Pablo Iglesias, como vicepresidente del Gobierno, está tan preocupado por los problemas de España que, como buen político de la nueva oleada, la del postureo, acudió a su Instagram ha anunciar que ha cambiado de look.
El esperpento, tratándose del vicepresidente, ya era mayúsculo, pero para acabar de rematar el esperpento, ahí estaba el suplemento de moda del diario El País para analizar «el significado del peinado con el que nació la nueva masculinidad».
«Estamos ante un peinado con mucho significado, donde la melena larga, símbolo de masculinidad, se recoge con un moño tradicionalmente femenino.»
Todo lo que nos pase es poco. Iglesias anunciaba en su cuenta de Instagram que se ha cortado la coleta y esa media melena restante ha aparecido recogida en un moño.

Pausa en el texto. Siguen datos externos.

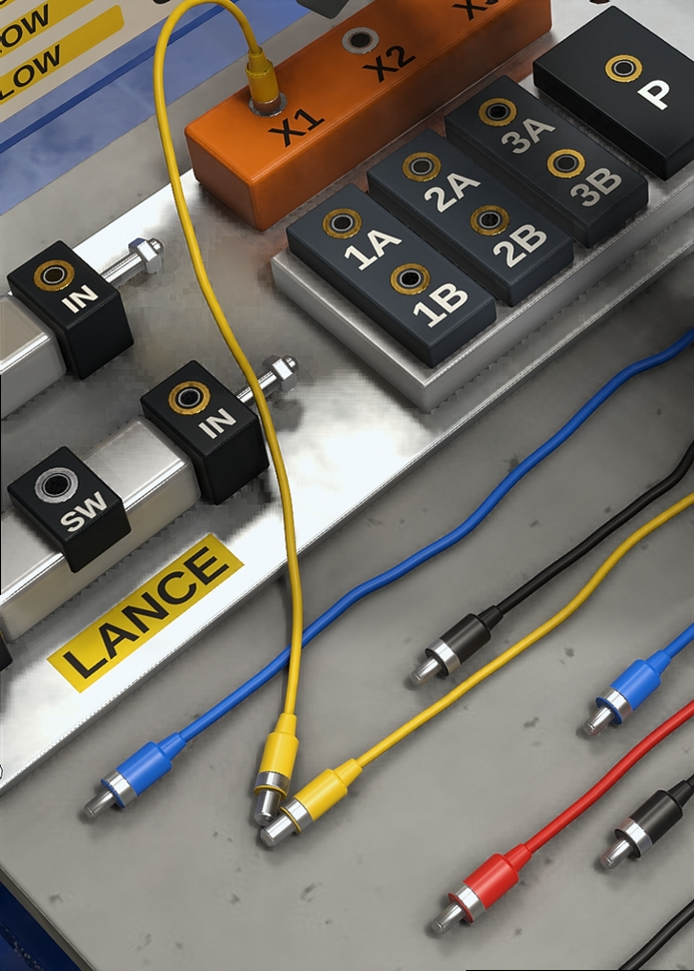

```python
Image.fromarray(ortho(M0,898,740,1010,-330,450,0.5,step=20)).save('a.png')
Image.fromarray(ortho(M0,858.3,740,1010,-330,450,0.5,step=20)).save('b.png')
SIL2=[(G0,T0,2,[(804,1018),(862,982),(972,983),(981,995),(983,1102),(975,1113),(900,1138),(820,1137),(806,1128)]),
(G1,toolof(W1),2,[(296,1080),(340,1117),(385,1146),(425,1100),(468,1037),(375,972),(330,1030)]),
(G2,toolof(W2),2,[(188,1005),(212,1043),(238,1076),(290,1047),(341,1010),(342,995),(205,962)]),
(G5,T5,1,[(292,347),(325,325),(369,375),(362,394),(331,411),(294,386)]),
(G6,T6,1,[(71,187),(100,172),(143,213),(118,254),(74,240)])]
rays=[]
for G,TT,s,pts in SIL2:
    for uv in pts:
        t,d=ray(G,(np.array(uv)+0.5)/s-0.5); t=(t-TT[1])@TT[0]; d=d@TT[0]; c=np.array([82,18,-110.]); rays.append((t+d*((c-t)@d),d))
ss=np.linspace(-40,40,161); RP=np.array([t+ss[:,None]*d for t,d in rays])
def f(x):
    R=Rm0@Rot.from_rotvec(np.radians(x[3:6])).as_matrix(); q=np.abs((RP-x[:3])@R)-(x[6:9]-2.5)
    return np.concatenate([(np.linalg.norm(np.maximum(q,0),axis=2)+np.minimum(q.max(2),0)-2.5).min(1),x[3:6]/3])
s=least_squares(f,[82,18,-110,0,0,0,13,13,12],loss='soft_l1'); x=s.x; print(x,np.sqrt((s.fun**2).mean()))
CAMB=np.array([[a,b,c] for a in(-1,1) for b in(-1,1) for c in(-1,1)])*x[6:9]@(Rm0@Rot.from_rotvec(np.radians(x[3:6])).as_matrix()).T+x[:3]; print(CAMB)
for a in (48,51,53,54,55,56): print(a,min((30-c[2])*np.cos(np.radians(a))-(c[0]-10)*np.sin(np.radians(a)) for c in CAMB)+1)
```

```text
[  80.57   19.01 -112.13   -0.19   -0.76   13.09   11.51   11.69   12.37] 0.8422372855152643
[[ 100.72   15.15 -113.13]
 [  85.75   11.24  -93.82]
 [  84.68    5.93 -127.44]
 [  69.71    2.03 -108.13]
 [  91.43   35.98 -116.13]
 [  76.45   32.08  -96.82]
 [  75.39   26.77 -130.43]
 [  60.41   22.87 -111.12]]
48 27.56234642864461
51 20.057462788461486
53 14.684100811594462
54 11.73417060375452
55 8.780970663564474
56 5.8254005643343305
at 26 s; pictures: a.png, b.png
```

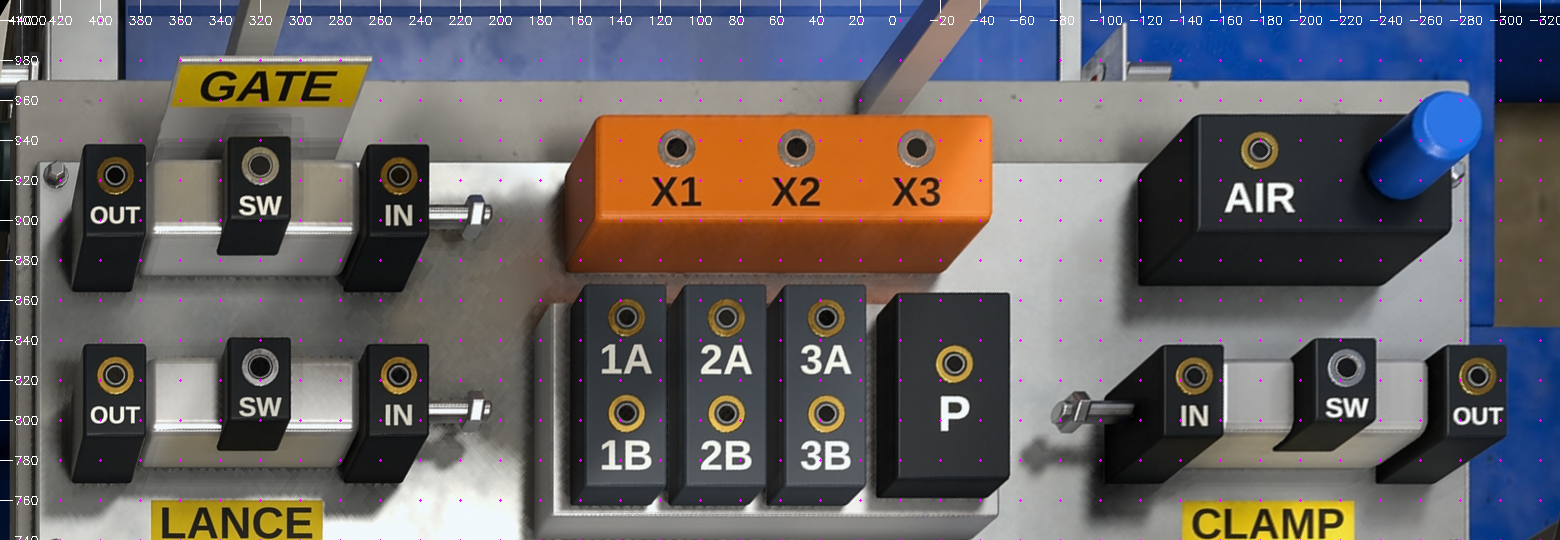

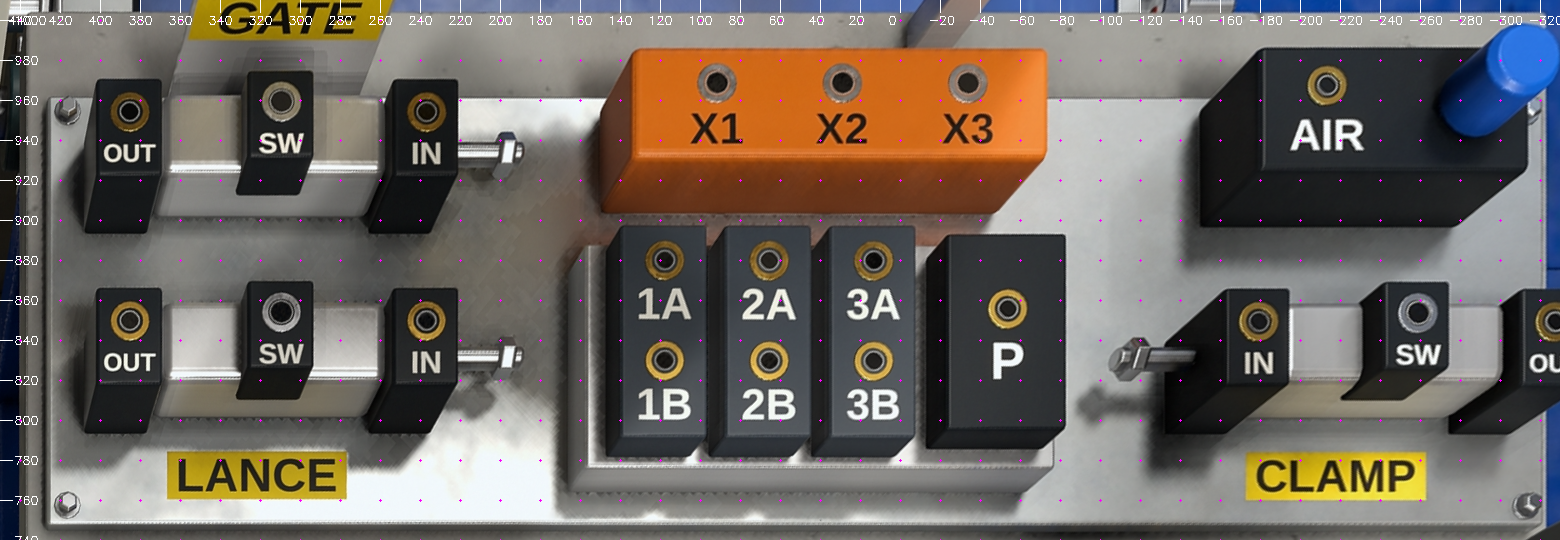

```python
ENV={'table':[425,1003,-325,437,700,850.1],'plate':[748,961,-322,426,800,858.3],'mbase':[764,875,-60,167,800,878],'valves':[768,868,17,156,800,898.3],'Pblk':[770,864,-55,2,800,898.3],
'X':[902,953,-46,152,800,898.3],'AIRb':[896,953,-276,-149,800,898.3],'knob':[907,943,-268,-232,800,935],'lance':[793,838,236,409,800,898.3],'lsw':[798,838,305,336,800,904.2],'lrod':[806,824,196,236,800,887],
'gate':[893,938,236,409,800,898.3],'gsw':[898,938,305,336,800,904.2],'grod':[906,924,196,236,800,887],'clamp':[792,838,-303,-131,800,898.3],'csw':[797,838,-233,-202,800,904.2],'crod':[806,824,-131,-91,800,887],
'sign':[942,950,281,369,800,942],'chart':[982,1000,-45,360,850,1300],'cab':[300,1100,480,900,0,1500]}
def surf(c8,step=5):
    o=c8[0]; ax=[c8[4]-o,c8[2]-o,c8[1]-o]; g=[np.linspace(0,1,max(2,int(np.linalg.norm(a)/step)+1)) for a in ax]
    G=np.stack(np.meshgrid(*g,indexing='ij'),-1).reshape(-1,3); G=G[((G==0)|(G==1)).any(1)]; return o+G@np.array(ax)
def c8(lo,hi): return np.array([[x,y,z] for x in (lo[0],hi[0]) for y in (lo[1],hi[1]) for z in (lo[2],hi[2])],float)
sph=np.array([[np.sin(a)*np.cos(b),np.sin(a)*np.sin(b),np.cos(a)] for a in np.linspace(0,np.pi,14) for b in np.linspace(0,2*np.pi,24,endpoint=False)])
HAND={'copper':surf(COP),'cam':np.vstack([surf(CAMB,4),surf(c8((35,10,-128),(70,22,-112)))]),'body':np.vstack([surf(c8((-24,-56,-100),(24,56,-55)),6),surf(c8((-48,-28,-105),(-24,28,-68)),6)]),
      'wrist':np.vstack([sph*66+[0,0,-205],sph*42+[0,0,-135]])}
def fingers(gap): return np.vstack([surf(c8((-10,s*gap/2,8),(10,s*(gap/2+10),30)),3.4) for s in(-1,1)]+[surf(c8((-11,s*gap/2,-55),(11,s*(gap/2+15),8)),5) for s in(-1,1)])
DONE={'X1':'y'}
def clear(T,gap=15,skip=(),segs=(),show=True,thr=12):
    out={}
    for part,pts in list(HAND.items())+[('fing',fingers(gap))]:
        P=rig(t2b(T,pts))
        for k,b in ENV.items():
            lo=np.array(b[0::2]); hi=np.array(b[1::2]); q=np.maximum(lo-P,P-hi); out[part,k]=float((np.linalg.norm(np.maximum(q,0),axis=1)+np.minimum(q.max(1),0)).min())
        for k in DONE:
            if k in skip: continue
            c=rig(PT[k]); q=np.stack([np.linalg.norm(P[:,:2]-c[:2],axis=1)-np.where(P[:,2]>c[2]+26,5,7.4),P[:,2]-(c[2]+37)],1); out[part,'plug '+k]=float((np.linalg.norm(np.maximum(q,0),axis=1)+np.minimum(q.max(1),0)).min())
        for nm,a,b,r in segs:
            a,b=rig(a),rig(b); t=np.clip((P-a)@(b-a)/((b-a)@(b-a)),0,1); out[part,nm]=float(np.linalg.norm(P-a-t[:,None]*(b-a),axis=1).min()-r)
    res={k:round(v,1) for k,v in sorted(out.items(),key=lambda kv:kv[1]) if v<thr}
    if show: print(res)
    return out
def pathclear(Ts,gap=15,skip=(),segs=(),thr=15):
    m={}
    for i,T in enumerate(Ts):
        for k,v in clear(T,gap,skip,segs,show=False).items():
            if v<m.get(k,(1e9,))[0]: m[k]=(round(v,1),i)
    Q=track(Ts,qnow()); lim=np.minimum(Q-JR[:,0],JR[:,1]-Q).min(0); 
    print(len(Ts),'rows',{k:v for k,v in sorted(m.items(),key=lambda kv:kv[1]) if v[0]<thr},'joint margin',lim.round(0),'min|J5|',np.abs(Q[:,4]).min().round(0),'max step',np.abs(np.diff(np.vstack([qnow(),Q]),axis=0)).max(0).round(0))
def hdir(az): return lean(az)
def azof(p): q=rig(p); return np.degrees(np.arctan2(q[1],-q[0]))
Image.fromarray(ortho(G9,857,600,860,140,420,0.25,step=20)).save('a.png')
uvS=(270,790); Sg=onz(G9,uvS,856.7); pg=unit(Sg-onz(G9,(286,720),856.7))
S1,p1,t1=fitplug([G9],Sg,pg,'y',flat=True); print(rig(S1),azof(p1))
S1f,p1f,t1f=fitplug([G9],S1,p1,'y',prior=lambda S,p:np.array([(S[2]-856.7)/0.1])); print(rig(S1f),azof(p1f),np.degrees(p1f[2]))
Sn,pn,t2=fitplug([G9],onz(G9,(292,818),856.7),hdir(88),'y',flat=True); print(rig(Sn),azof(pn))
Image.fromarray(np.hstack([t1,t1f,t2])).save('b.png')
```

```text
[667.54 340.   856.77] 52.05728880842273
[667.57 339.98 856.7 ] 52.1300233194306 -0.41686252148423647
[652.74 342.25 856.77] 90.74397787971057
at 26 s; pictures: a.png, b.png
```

«Este es un peinado de gran significado», decía el suplemento ‘S Moda’ de El País.
Durante muchos años representó la nueva masculinidad. Los hombres adoptaron un recogido que tradicionalmente había sido solo utilizado por mujeres rompiendo barreras estéticas y tirando por la borda muchos prejuicios asociados a la estética masculina.
Iglesias lo razonaba así: «Entre la ola de calor y que mis hijos me tiran del pelo… tocaba nuevo look?».
Los de PRISA elucubraban:
En el caso de Pablo Iglesias se puede interpretar como un peinado más pulcro y acorde con su nueva posición de vicepresidente. Iglesias hasta el momento lucía la misma coleta larga con la que salió del anonimato al dirigir un partido político emergente. Esta nueva opción, más ordenada y pulida, va más en sintonía con su nueva posición en el Gobierno. Sigue simbolizando la fuerza del pelo largo pero con la modernidad de adoptar un peinado tradicionalmente femenino.